We conduct case study for prostate cancer to test the performance of BiWalkLDA in predicting new lncRNA for a certain disease. Prostate cancer (PC) is the most commonly diagnosed malignancy and the third leading cause of cancer death among men in developed countries. Predicting prostate cancer related lncRNA will help us to understand the mechanism of prostate cancer and provide a high probability set of candidate lncRNA for scientist. We use dataset3 to make prediction and confirm the result by searching related paper. Prediction results of the BiwalkLDA are showed in Table 3. It can see that eight prostate cancer-related lncRNA(H19, MALAT1, HOTAIR, MEG3, PVT1, GAS5, NEAT1, UCA1) in the top ten candidates have been confirmed by previous studies. Long non-coding RNA H19 and H19-derived microRNA-675(miR-675) were significantly down-regulated in the metastatic prostate cancer cell line M12 compared with the non-meta-static prostate epithelial cell line P69 [22]. MALAT1 was up-regulated in human prostate cancer tissues and cell line [23]. HOTAIR as an androgen-repressed lncRNA is markedly up-regulated following androgen deprivation therapies and in castration-resistant prostate cancer [4]. MEG3 decreased significantly in prostate cancer tissues relative to adjacent normal tissues [24]. Region surrounding rs378854 which is identified as a novel function prostate cancer-specific genetic variant interacts with the MYC and PVT1 promoters [25]. GAS5 promotes the apoptosis of prostate cell, and exonic sequence, i.e. GAS5 lncRNA, is sufficient to mediate this activity [26]. Nuclear enriched abundant transcript 1 (NEAT1) was identified as the most significantly over-expressed lncRNA in prostate cancer by using a combination of chromatin immunoprecipitation (ChIP) and RNA-sequencing data [27]. UCA1 was abnormally up-regulated in tumor tissues from prostate cancer patients and patients with high UCA1 levels had a significantly poorer prognosis [28]. Successful predictions for prostate cancer prove that BiWalkLDA can help us to find new relationships between lncRNA and disease base on historical data.

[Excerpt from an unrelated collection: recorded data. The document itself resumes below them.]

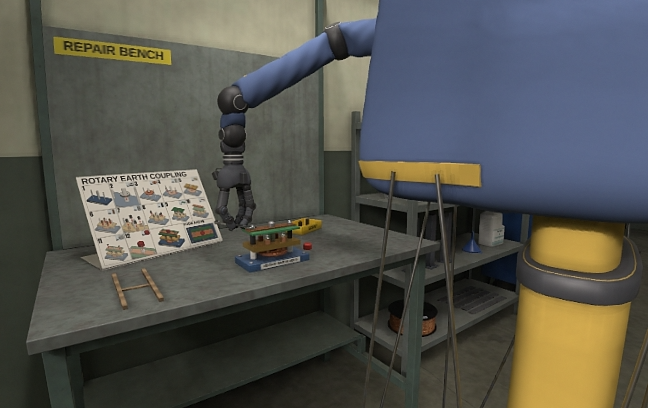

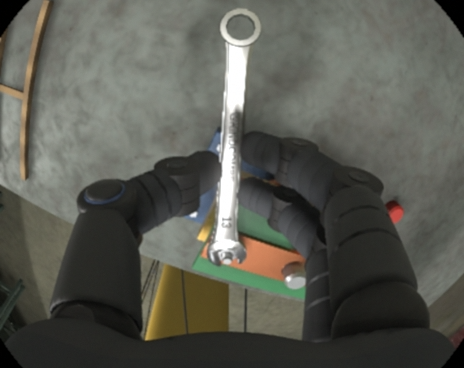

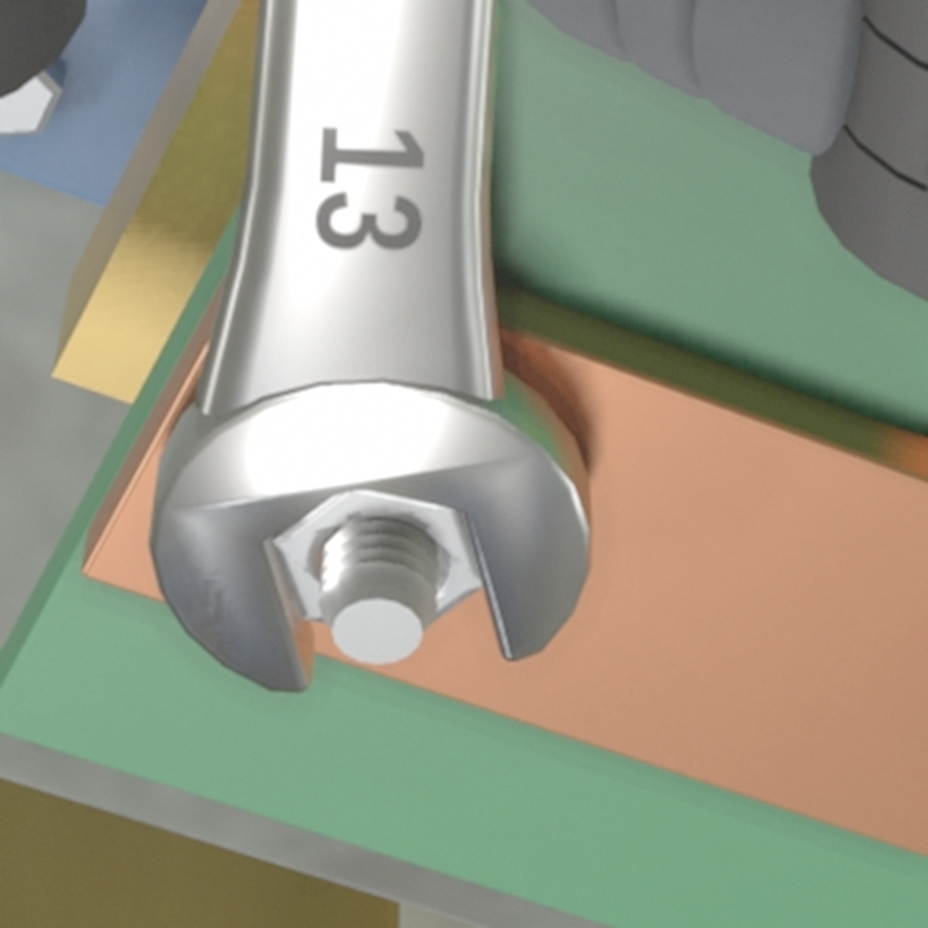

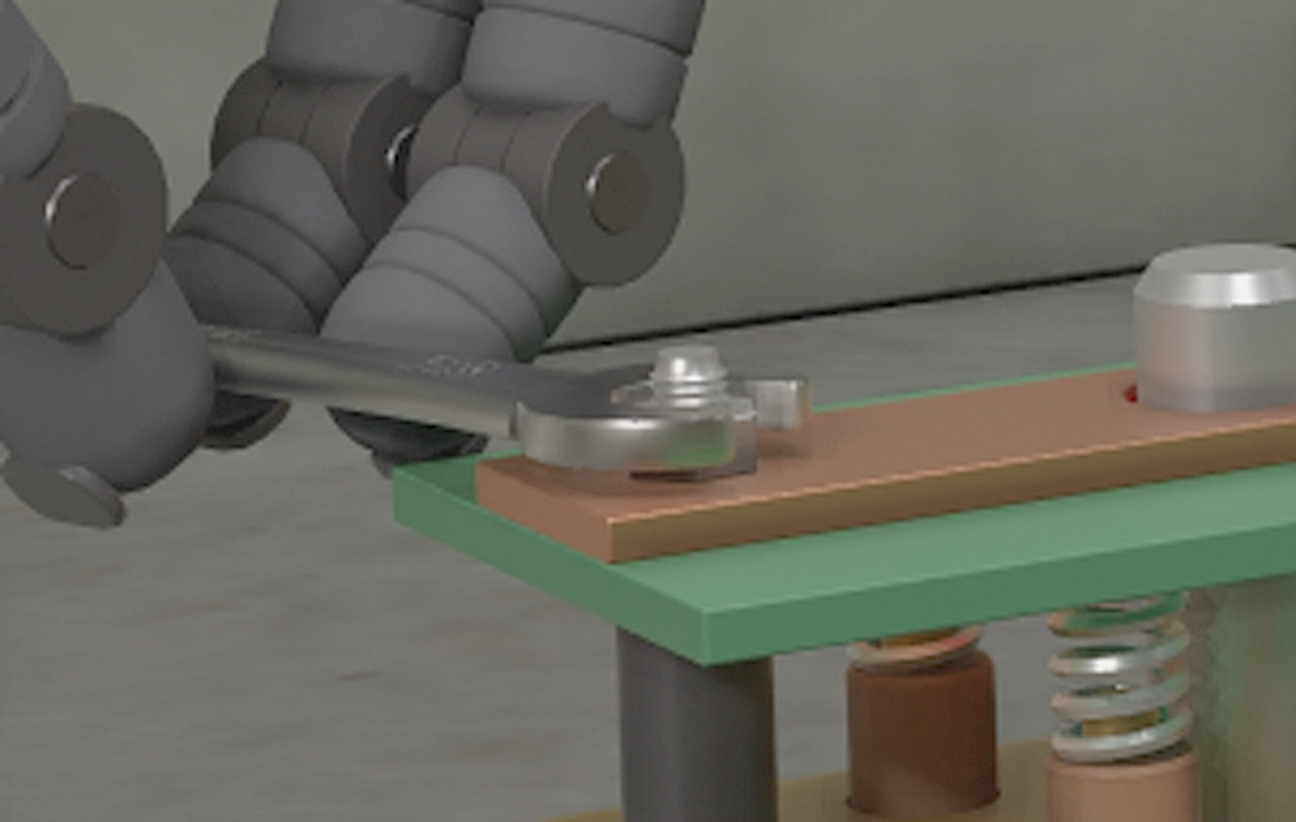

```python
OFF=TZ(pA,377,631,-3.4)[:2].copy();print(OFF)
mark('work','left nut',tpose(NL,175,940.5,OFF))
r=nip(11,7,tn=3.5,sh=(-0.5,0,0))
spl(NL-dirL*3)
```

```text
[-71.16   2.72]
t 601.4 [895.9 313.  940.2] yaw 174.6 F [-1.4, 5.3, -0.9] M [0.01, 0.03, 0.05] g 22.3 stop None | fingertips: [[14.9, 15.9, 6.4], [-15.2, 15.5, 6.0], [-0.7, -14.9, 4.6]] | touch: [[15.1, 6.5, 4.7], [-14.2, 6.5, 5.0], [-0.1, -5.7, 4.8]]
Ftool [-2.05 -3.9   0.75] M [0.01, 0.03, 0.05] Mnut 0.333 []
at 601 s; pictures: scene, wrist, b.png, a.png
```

Table 3 Top ten reported lncRNAs for prostate cancer


Many recent studies suggest that lncRNAs are strongly associated with various complex human diseases and they play important roles in the gene expression regulation and post-transcription modification. Predicting lncRNA-disease association can help understand the biological mechanism of disease and reduce the cost of experimental verification. However, discovering the relationship between lncRNA and disease by means of computational model is still a very challenging problem. Therefore, the development of computational tools is much in demand. Although many computational models have been proposed. Their prediction accuracy still has a lot of room to improve. To improve the performance of existing algorithms, we present a novel algorithm, BiwalkLDA based on bi-random walks for the prediction of lncRNA-disease associations. It integrates gene ontology and interaction profile data together to calculate disease similarity, to solve the cold-start problem by using the local structure of lncRNAs neighbors information. Four the-state-of-art computational methods and BiwalkLDA are applied to predict lncRNA-disease associations on three different datasets. Results show that BiwalkLDA is superior to every other existing algorithms in terms of both accuracy and recall. There are still many problems to be dealt with. Existing models are based on small-scale datasets. Although algorithms can achieve high accuracy, their results are often repetitive. If the dataset is too large, the existing algorithms can not be applied to large-scale data. In future work, we will consider to develop more effective algorithm to solve this problem.